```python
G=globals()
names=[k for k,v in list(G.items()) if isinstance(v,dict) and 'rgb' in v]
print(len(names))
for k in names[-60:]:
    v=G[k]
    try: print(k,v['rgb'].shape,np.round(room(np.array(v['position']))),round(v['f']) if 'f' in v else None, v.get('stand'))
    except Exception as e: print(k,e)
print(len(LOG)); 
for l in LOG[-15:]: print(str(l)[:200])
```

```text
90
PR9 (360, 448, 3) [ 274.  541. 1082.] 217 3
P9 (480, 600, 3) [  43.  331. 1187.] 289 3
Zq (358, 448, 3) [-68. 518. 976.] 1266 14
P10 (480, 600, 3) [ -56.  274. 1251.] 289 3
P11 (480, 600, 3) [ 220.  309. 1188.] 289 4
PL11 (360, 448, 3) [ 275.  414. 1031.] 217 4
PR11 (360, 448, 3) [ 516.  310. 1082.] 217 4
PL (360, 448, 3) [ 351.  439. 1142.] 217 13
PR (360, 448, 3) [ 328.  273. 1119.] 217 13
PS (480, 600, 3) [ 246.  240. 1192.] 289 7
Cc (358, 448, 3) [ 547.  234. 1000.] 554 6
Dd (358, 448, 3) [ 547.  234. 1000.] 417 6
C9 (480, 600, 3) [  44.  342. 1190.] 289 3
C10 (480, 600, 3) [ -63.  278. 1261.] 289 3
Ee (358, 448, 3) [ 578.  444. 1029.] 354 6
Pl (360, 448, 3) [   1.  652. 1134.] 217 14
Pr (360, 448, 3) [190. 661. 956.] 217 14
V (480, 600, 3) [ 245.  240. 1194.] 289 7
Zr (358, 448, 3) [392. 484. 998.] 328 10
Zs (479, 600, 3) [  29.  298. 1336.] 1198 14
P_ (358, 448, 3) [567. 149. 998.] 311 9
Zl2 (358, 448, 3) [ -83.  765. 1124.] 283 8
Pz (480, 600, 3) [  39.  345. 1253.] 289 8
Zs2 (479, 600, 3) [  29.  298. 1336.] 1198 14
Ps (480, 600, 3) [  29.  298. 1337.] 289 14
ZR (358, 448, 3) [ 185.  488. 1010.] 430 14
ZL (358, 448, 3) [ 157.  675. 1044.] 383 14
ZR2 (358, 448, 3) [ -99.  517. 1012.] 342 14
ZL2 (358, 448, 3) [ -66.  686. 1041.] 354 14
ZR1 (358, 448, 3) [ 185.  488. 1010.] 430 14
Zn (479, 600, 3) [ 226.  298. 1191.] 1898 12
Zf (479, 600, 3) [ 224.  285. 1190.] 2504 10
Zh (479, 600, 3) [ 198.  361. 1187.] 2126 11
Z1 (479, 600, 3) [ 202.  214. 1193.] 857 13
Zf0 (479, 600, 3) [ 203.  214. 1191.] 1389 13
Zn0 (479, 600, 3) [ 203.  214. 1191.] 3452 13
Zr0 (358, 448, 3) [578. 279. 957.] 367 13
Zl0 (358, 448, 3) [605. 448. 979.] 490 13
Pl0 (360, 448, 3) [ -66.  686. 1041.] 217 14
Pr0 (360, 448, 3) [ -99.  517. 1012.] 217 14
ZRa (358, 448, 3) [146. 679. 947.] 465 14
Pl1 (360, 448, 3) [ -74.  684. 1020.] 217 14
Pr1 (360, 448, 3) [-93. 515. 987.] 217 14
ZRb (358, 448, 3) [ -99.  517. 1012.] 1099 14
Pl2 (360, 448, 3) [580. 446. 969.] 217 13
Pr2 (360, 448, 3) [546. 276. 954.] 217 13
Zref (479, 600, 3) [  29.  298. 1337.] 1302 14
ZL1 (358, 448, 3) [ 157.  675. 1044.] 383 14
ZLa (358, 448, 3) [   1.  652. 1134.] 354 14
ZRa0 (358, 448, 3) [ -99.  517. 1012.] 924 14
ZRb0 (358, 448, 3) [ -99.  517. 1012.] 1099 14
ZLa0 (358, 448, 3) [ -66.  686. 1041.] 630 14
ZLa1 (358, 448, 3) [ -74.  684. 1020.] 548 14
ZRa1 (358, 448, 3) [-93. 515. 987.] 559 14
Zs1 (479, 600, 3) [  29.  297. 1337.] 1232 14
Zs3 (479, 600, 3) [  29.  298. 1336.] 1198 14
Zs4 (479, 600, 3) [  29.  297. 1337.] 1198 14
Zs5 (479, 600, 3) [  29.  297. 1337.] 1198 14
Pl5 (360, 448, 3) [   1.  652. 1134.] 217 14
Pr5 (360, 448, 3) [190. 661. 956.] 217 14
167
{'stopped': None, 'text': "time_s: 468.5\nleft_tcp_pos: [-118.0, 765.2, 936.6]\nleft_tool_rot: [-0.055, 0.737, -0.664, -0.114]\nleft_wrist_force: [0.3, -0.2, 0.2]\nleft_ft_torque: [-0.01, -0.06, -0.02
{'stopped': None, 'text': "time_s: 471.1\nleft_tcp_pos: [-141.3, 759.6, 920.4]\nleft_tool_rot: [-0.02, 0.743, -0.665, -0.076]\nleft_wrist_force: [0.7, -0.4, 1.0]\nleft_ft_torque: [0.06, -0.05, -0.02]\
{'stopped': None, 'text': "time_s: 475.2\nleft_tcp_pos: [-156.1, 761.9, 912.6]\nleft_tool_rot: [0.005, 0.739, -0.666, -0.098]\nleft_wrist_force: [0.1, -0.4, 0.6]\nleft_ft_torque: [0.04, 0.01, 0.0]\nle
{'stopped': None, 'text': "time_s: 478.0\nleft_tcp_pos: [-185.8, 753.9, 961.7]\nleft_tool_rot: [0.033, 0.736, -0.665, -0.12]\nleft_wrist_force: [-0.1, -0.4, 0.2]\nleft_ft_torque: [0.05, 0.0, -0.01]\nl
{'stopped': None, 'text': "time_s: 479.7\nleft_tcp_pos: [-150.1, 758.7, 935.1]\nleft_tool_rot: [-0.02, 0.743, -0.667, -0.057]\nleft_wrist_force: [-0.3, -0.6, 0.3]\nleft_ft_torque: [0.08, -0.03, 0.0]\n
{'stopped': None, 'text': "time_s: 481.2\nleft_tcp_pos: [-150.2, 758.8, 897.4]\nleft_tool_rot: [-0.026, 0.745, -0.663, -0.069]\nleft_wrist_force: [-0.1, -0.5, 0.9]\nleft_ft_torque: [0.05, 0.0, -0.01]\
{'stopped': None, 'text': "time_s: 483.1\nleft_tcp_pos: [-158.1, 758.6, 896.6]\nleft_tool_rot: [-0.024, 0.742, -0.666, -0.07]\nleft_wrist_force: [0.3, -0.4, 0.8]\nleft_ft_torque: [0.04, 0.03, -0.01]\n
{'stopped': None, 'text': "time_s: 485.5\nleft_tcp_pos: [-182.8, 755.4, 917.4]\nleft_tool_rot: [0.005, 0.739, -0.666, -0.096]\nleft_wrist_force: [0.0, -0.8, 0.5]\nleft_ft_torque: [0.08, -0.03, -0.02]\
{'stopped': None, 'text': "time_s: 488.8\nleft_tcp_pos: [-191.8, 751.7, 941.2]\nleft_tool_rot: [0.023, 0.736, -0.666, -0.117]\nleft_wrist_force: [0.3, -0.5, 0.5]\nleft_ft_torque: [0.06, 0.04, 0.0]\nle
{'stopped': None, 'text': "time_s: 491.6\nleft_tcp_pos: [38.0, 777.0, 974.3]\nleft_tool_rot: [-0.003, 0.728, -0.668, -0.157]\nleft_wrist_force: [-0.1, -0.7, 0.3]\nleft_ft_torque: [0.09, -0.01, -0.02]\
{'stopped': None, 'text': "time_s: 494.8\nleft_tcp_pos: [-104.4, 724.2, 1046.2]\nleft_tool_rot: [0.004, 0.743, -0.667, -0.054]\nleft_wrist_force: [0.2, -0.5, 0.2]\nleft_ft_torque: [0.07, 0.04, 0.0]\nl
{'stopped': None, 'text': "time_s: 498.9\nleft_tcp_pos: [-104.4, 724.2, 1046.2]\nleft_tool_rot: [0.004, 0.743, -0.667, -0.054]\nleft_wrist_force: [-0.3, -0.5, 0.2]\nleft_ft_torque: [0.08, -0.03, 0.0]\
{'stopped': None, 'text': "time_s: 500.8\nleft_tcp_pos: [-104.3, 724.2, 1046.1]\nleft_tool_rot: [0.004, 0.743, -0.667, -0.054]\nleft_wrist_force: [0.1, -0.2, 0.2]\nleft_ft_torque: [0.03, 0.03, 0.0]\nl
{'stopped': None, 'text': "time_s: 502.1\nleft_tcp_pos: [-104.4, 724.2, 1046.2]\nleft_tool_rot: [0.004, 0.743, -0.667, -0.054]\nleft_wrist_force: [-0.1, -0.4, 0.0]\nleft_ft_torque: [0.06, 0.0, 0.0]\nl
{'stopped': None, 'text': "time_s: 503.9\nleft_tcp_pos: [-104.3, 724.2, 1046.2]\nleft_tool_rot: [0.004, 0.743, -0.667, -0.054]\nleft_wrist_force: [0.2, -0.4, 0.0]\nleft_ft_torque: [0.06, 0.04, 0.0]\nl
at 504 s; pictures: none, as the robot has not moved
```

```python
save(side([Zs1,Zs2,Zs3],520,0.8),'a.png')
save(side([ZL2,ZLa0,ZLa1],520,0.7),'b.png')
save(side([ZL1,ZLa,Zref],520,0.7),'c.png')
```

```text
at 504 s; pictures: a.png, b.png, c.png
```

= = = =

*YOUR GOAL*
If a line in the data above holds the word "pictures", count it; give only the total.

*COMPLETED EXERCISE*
2